The present invention relates to a sealed rolling bearing including contact seals fixed to an outer race of the bearing and each having a seal lip pressed tightly against a seal sliding contact surface of an inner race of the bearing, thereby sealing the interior space of the bearing.

BACKGROUND ART

As rolling bearings (bearings for a roll neck) used to support a roll neck portion of a steel rolling mill, which are used in situations where a large amount of water such as roll cooling water or emulsion including rolling lubricating oil scattered therein is splashed, sealed rolling bearings are widely used which include contact seals fixed to an outer race of the bearing and each having a seal lip pressed tightly against a seal sliding contact surface of an inner race of the bearing. The seal lips thus seal the interior space of the bearing between the inner race and the outer race so as to prevent water from leaking into the interior space of the bearing.

Such a sealed rolling bearing is illustrated in FIG. 6 as one example. This sealed rolling bearing is a double-row tapered roller bearing including an inner race 51 fitted on the outer periphery of a shaft B, an outer race 52, and tapered rollers 53 retained by retainers 54. This bearing further includes seal cases 55 pressed against the respective end surfaces of the outer race 52, and contact seals 56 fitted to the inner peripheries of the respective seal cases 55. The contact seals 56 each include an annular metal core 57 and an elastic seal member 58 attached to the metal core. The elastic seal member 58 includes a seal lip 58a at the inner peripheral portion thereof which is pressed tightly against a seal sliding contact surface 51a provided on the outer peripheral surface of the inner race 51. Also, an annular coil spring (spring member) 59 is attached to the elastic seal member 58, pressing the seal lip 58a against the seal sliding contact surface 51a.

However, especially in a bearing for a roll neck, since the internal pressure of the bearing tends to become negative due to temperature changes of the bearing caused by the bearing being rotated on and off repeatedly, even if a sealed rolling bearing configured as described above is used as a bearing for a roll neck, water may be sucked into the bearing from outside the seal lips, thus causing service life of the bearing to be shortened.

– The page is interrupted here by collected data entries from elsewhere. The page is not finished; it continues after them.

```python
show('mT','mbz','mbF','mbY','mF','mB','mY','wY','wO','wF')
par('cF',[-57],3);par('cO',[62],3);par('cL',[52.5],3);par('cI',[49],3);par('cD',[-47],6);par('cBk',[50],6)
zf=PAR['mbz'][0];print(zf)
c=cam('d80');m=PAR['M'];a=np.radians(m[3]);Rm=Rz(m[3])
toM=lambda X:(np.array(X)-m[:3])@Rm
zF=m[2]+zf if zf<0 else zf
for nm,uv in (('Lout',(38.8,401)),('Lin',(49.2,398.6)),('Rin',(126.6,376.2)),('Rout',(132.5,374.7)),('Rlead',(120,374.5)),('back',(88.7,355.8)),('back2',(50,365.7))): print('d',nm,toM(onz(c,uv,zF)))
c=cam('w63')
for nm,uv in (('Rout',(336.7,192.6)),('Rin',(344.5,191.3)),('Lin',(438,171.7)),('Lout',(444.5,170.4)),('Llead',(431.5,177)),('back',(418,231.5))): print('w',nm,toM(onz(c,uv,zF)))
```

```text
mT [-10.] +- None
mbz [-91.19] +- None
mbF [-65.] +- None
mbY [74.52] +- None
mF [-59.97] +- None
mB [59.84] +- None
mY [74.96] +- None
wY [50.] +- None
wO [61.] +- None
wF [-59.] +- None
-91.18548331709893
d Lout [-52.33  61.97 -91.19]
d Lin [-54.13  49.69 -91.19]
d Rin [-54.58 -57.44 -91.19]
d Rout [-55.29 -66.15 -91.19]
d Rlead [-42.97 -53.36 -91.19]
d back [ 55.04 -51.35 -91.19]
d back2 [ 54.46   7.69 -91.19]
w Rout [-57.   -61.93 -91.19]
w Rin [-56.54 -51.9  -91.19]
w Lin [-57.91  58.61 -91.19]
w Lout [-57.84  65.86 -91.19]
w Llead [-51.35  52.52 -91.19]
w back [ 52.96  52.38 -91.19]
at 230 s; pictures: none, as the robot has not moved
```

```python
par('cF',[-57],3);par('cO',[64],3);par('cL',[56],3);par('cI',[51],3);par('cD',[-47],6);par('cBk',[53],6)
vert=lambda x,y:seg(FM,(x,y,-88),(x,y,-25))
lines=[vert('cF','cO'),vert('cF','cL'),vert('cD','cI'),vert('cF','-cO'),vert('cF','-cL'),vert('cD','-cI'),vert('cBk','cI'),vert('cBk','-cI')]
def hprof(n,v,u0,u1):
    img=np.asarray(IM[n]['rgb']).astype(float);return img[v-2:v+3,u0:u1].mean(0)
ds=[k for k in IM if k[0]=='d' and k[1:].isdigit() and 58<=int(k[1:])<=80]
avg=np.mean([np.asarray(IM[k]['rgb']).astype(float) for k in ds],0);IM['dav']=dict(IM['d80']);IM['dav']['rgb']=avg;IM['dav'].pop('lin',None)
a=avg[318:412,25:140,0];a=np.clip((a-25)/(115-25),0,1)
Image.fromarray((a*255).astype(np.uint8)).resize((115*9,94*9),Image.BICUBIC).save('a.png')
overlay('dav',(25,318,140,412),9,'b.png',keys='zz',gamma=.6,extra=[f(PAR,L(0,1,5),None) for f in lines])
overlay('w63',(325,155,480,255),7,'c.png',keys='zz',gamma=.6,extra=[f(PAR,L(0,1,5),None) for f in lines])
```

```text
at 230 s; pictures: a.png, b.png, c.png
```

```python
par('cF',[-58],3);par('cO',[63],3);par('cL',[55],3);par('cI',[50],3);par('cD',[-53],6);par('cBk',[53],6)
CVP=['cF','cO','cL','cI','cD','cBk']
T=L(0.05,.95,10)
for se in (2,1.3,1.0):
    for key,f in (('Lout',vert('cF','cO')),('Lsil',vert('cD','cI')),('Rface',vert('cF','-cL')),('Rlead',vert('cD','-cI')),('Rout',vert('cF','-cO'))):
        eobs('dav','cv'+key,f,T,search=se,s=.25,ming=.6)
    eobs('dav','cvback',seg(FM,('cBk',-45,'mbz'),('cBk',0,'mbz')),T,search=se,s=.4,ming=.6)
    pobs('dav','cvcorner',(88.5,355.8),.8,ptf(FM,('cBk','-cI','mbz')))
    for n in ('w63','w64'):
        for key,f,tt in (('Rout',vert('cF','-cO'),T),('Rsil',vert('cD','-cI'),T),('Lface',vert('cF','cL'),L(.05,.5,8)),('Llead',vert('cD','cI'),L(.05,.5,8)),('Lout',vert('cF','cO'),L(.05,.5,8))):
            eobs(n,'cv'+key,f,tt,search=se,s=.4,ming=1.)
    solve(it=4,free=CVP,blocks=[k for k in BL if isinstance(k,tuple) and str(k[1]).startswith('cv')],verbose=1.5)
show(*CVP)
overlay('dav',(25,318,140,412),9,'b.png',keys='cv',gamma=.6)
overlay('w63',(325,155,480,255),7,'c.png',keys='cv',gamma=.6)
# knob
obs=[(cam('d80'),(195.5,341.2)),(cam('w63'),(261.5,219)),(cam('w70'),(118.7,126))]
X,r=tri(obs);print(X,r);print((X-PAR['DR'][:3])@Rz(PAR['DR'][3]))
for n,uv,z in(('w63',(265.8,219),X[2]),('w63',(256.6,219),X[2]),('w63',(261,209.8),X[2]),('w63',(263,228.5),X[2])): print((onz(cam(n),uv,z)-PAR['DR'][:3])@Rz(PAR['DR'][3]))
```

To avoid this problem, in conventional sealed rolling bearings, contact seals were used having seal lips whose inner diameter is small in an natural state compared to the outer diameter of the seal sliding contact surface so as to increase pressing force of the seal lips due to the difference between the inner diameter of the seal lips in a natural state and the outer diameter of the seal sliding contact surface, and thus enhance seal performance. Namely, if the seal lip inner diameter in its natural state (indicated by the letter “d” in FIG. 6) is evaluated by the parameter (D₁−d)/D₀ (hereinafter referred to as the seal inner diameter parameter), where D₁ is the outer diameter of the seal sliding contact surface, D₀ is the diameter of the shaft on which the inner race is fitted, as illustrated in FIG. 7, the inner diameter d of the seal lip is normally set to be in the range where the seal inner diameter parameter exceeds 0.4%, and in order to further enhance seal performance, the seal lip inner diameter d is shortened such that the maximum value of the seal inner diameter parameter reaches approximately 1.2%. However, it is difficult in many cases to enhance seal performance sufficiently even if the inner diameter of the seal lip is shortened so as to increase pressing force of the seal lip as described above.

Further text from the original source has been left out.